At the end of the paper a formal theory of ‘pragmatic truth’ is sketched founded on the notion of a ‘simple pragmatic structure’, or sps, \(\langle A_ 1, A_ 2, R_ i, R_ j, P\rangle\) where \(A_ 1\) is a set of ‘real objects (e.g. vapour trajectories,…spectral lines…)’, \(A_ 2\) is a set of ideal objects ‘(e.g. quarks or wave functions…)’, \(R_ i\) are relations over \(A_ 1\) and \(R_ j\) relations over \(A_ 1\cup A_ 2\) and \(P\) are ‘true decidable propositions’ and ‘general sentences that express laws or theories already accepted as true’. A kind of Kripke semantics founded on these structures is supposed to furnish an appropriate sense of ‘pragmatic truth’ for the axiomatization of physics.
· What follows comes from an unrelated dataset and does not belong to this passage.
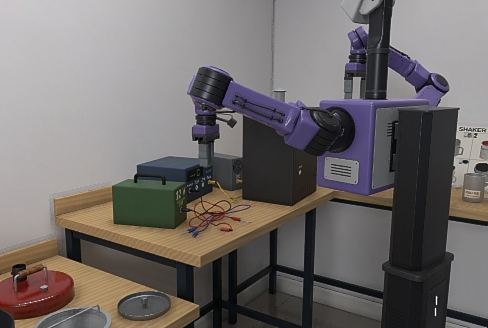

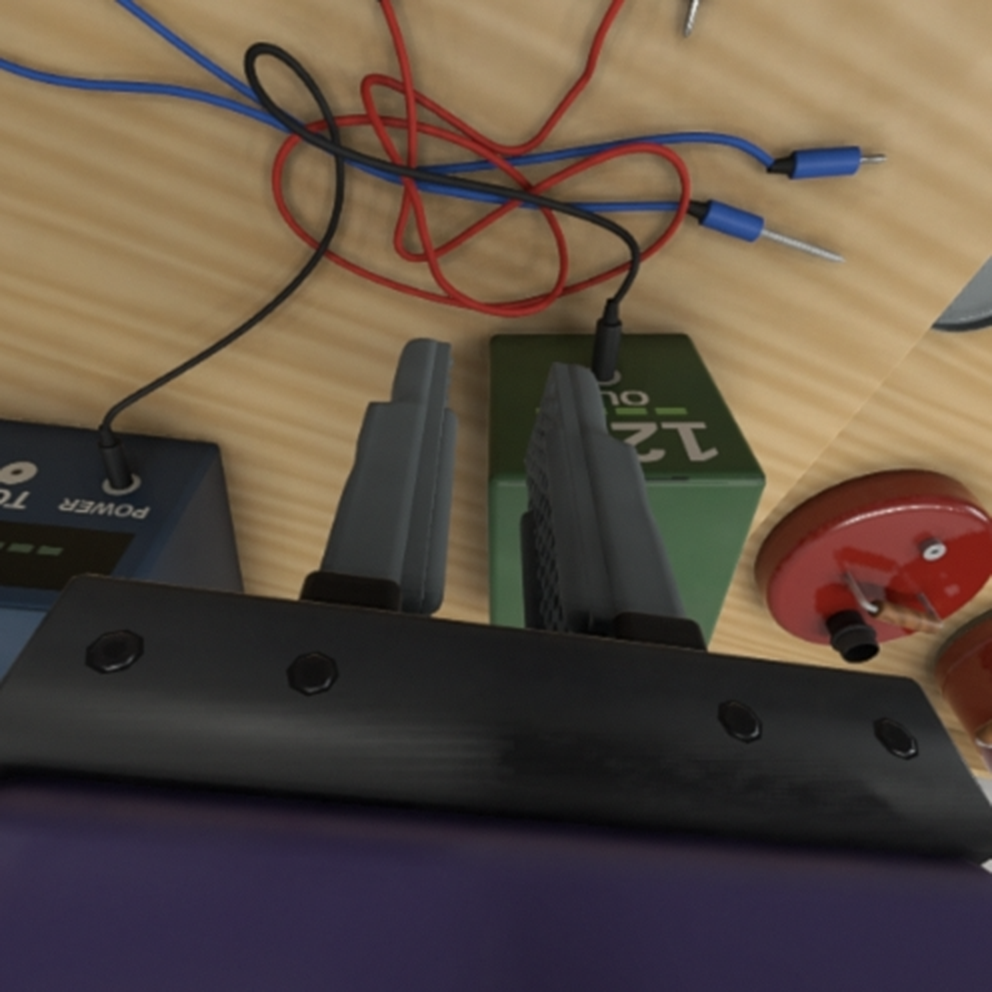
After the rather laboured ‘laying out’ of the logic, this comes at breathtaking speed, lacking detail (e.g. of the conditions defining \(P\)) and with no results yet to suggest a fruitful application to quantum mechanics. The paper ends with discussion of Dalla Chiara’s similar formalism.

03B53 Paraconsistent logics
03B45 Modal logic (including the logic of norms)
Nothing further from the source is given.